The function UnirootAll searches the interval from lower to upper for several roots (i.e., zero's) of a function f with respect to its first argument.

UnirootAll(f, interval, lower = min(interval), upper = max(interval),
            tol = .Machine$double.eps^0.5, maxiter = 1000, n = 100, ...)

Arguments

f

the function for which the root is sought.

interval

a vector containing the end-points of the interval to be searched for the root.

lower

the lower end point of the interval to be searched.

upper

the upper end point of the interval to be searched.

tol

the desired accuracy (convergence tolerance).

maxiter

the maximum number of iterations.

n

number of subintervals in which the root is sought.

...

additional named or unnamed arguments to be passed to f (but beware of partial matching to other arguments).

Note

This is a verbatim copy from rootSolve::uniroot.all (v. 1.7).

Value

a vector with the roots found in the interval

Author

Karline Soetaert <karline.soetaert@nioz.nl>

Details

f will be called as f(x, ...) for a numeric value of x.

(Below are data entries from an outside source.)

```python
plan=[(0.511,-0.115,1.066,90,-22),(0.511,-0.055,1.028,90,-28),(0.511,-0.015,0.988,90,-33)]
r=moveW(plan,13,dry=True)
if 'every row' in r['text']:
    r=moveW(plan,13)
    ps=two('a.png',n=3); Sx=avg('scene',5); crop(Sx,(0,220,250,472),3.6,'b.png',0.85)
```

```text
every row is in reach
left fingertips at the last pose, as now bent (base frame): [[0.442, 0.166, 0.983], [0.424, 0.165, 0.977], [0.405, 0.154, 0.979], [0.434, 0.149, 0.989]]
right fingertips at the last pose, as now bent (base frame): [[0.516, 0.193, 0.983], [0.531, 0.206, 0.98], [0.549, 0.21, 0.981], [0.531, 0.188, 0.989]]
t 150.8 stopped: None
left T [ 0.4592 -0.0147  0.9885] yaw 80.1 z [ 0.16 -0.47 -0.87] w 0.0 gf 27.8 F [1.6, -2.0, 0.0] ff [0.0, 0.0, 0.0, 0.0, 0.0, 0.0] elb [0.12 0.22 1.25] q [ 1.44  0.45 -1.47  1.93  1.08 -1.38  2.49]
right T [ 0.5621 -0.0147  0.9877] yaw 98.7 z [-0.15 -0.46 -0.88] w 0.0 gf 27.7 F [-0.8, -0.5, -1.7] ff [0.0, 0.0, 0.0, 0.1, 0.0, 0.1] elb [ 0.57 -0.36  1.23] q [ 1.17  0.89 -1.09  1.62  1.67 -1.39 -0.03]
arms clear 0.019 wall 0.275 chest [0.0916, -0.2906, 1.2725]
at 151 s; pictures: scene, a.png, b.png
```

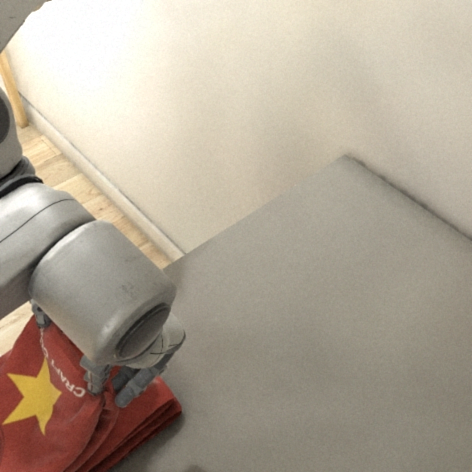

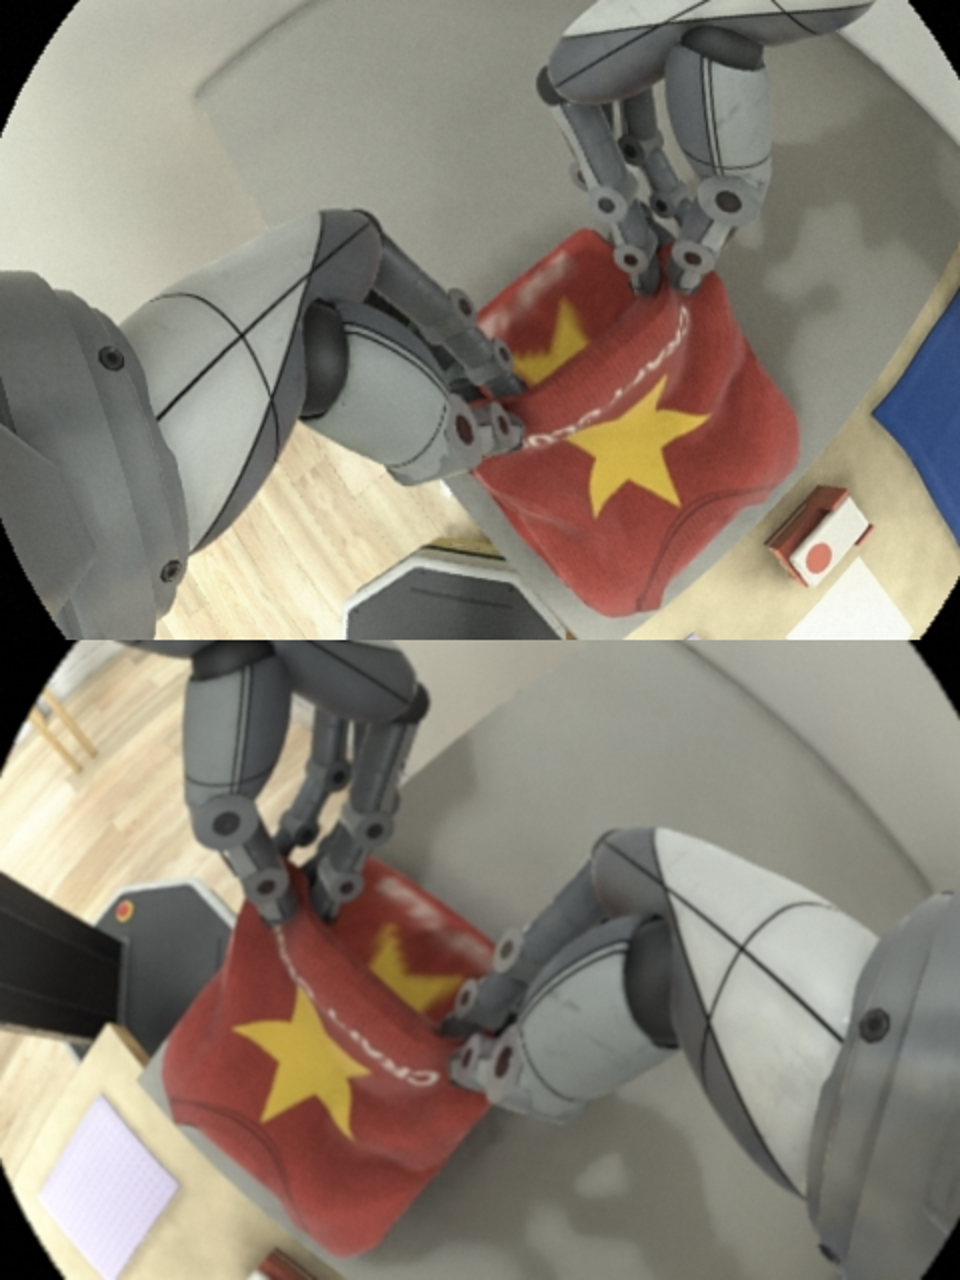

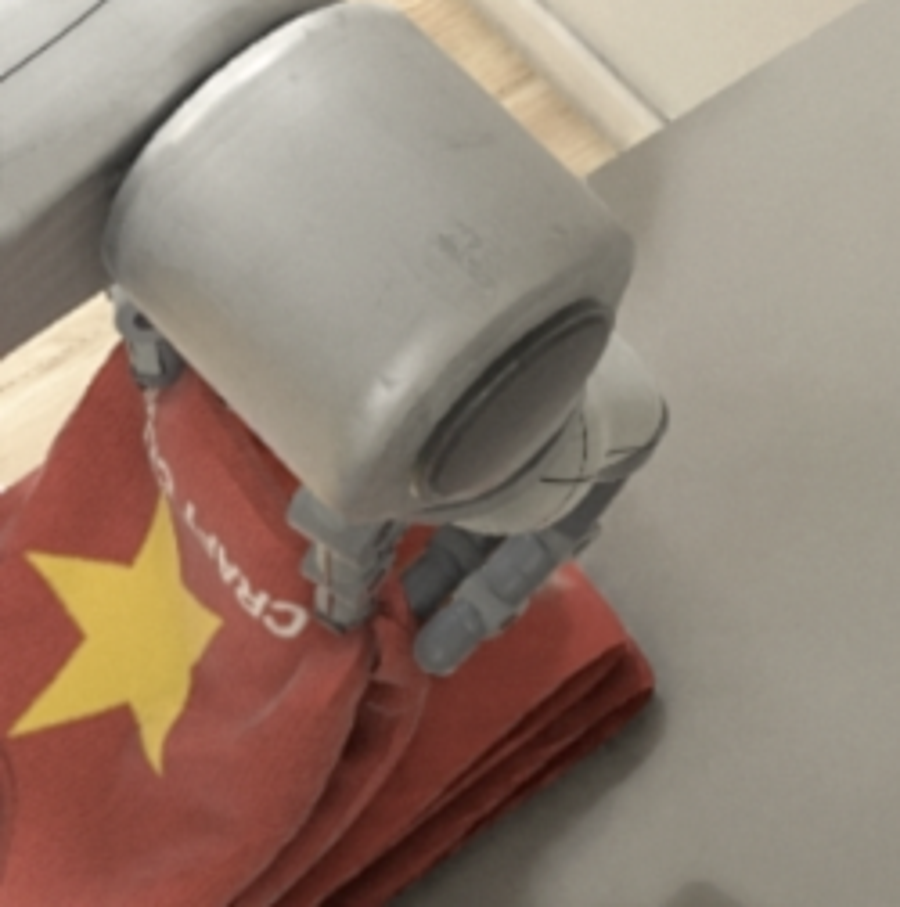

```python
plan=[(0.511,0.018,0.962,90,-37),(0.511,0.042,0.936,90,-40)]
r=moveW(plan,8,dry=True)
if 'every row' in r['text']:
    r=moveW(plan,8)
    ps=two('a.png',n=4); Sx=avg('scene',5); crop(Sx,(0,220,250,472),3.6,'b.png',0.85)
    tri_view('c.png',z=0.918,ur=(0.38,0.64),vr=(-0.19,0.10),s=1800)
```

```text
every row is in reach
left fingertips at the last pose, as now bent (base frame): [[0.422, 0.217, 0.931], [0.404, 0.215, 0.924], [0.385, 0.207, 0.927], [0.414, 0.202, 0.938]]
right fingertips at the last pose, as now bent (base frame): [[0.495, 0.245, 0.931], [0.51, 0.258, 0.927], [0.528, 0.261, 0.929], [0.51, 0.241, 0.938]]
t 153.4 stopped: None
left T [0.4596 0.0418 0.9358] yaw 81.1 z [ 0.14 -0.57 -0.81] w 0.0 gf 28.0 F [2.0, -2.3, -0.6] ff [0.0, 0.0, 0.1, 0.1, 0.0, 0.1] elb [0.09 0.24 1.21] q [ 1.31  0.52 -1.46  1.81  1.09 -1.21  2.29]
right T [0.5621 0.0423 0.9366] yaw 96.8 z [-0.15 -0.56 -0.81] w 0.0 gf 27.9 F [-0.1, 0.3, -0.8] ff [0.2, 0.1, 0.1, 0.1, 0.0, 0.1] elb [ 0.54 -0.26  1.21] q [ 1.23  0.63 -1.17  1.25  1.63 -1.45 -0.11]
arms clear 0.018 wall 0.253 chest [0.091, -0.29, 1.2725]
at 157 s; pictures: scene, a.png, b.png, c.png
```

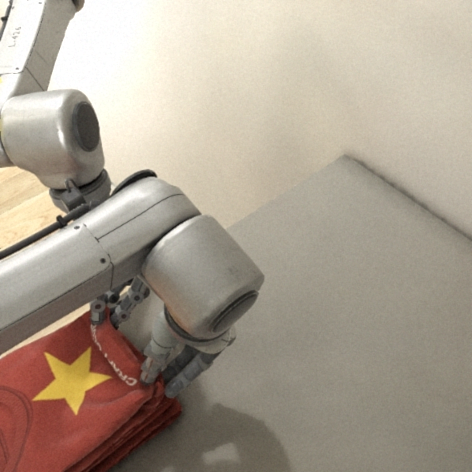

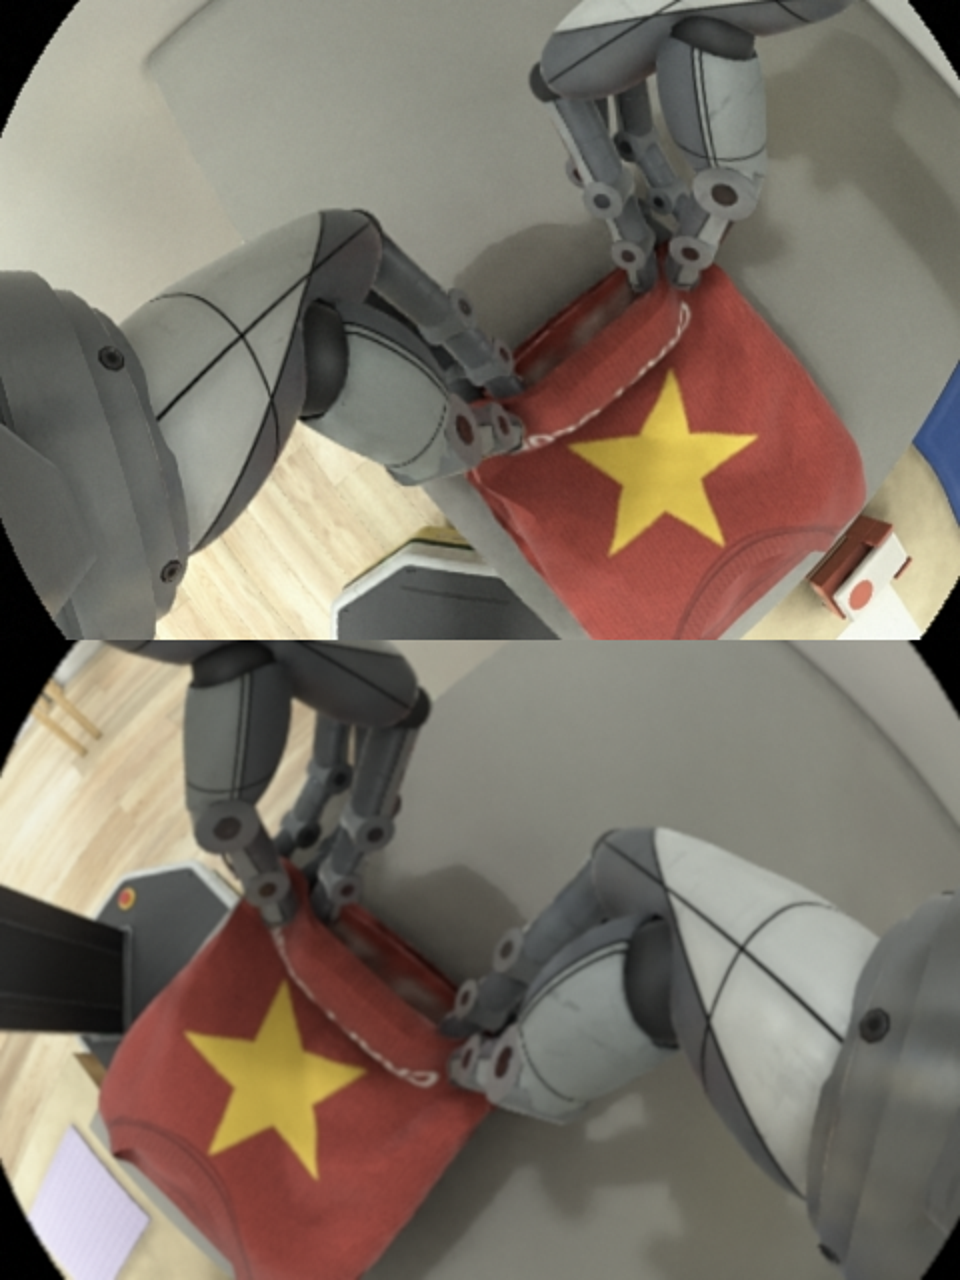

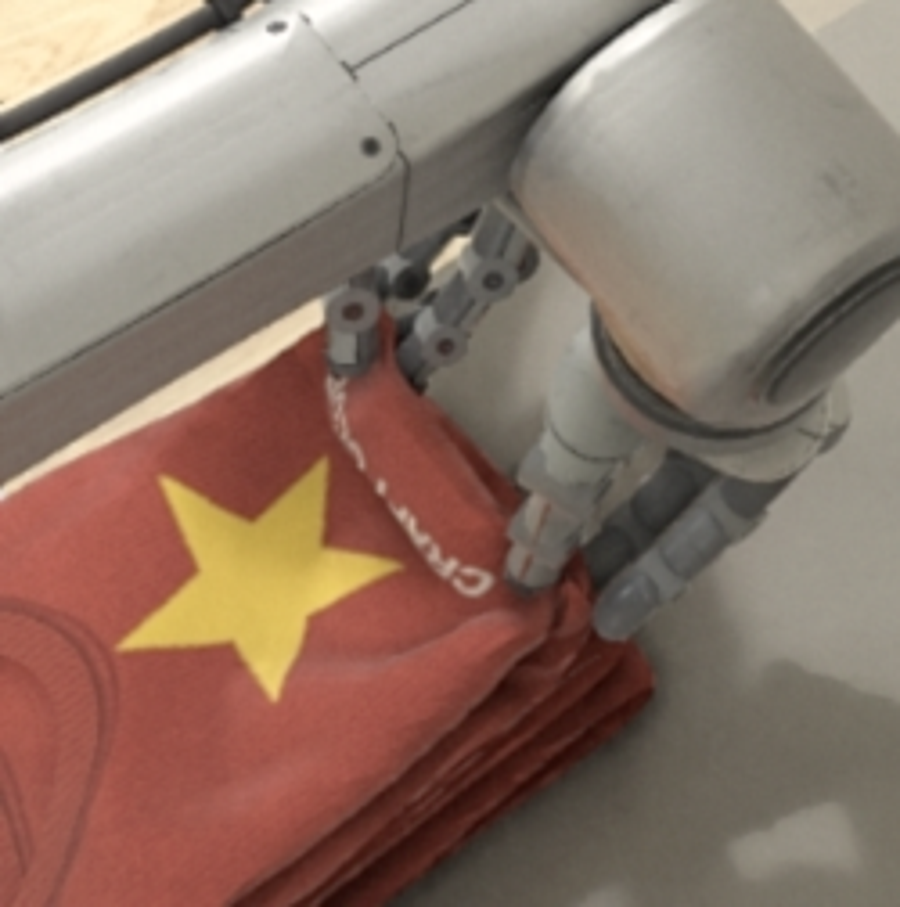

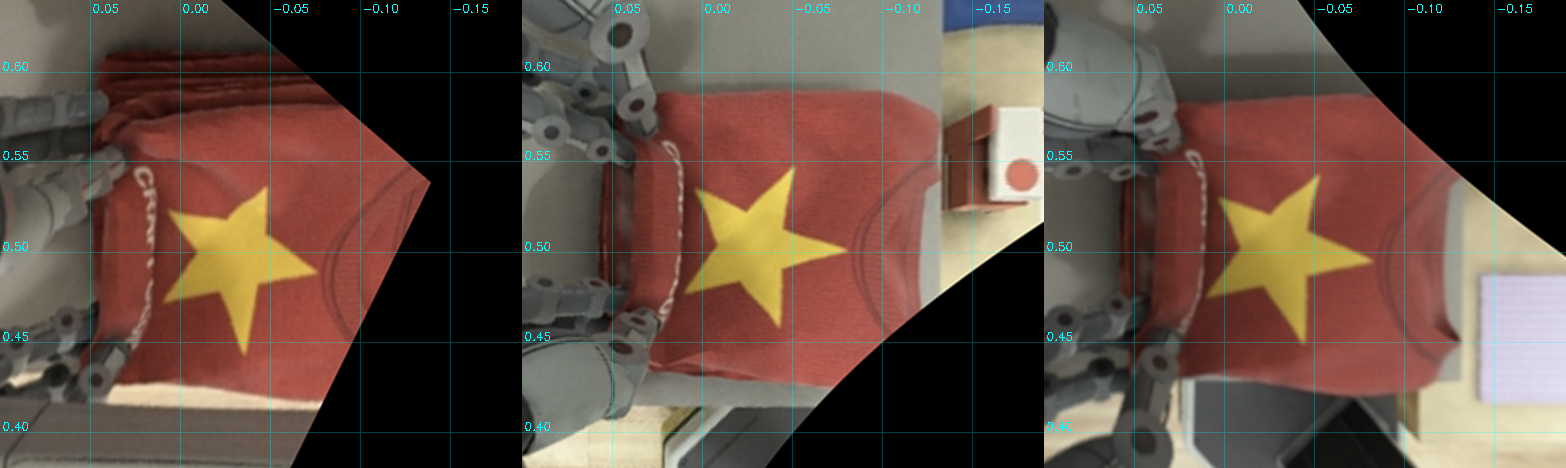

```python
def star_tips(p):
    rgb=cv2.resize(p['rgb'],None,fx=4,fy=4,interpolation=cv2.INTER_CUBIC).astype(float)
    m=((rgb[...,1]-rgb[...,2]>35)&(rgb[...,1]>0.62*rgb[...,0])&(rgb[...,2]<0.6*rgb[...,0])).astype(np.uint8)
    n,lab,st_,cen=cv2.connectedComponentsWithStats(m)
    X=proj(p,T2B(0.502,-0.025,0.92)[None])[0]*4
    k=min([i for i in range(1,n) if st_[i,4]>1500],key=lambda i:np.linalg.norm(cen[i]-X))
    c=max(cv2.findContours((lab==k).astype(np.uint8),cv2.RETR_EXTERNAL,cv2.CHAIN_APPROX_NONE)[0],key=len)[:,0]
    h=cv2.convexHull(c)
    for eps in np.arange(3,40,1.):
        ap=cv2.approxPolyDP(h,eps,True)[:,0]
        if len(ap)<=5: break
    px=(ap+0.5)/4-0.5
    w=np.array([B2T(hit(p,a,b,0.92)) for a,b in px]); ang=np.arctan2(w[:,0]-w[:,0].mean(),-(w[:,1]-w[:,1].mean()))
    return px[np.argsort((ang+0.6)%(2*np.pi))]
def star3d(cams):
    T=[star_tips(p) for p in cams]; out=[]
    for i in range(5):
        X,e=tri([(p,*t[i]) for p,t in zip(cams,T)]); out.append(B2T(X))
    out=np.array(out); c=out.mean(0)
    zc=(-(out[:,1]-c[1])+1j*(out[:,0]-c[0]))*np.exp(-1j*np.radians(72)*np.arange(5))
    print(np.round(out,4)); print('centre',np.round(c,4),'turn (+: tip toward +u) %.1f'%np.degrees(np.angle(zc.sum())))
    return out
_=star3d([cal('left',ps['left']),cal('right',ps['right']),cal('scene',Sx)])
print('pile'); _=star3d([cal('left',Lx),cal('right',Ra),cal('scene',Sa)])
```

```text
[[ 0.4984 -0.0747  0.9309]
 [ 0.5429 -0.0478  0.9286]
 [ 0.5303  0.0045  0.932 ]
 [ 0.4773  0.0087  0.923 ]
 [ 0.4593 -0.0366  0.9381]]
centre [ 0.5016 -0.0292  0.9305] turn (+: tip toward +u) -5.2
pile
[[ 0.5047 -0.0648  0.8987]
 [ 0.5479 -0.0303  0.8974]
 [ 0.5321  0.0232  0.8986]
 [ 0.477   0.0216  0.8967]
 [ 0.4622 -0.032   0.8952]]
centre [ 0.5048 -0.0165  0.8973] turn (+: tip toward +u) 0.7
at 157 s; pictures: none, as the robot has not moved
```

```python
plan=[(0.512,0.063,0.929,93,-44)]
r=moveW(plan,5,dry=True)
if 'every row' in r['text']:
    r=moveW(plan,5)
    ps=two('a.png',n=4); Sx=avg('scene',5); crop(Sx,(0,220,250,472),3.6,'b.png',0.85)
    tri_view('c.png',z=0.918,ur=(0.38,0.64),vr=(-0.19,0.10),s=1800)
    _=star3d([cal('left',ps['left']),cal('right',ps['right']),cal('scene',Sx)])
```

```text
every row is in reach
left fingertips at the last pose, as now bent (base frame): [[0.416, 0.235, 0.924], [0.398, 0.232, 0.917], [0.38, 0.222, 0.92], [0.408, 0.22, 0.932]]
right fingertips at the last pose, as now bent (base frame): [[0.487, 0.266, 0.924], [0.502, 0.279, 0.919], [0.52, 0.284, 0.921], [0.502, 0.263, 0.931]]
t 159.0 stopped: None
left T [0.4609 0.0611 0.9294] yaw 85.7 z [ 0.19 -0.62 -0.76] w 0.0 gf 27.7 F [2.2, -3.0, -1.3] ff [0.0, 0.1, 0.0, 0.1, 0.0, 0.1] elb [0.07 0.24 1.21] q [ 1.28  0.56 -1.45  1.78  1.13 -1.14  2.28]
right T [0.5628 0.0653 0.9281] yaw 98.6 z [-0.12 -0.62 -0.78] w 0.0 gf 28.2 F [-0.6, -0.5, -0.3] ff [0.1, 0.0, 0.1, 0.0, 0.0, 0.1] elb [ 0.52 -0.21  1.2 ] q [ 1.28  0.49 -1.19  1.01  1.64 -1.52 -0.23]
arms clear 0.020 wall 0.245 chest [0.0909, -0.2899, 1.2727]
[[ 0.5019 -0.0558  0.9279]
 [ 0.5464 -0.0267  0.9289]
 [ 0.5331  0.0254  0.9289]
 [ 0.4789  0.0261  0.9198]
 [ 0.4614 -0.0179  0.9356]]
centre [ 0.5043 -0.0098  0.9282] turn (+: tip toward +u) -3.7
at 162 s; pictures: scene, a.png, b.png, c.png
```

Run demo(Jacobandroots) for an example of the use of UnirootAll for steady-state analysis.

See also second example of gradient This example is discussed in the book by Soetaert and Herman (2009).

See also

uniroot for more information about input.

Note

The function calls uniroot, the basic R-function.

It is not guaranteed that all roots will be recovered.

This will depend on n, the number of subintervals in which the interval is divided.

If the function "touches" the X-axis (i.e. the root is a saddle point), then this root will generally not be retrieved. (but chances of this are pretty small).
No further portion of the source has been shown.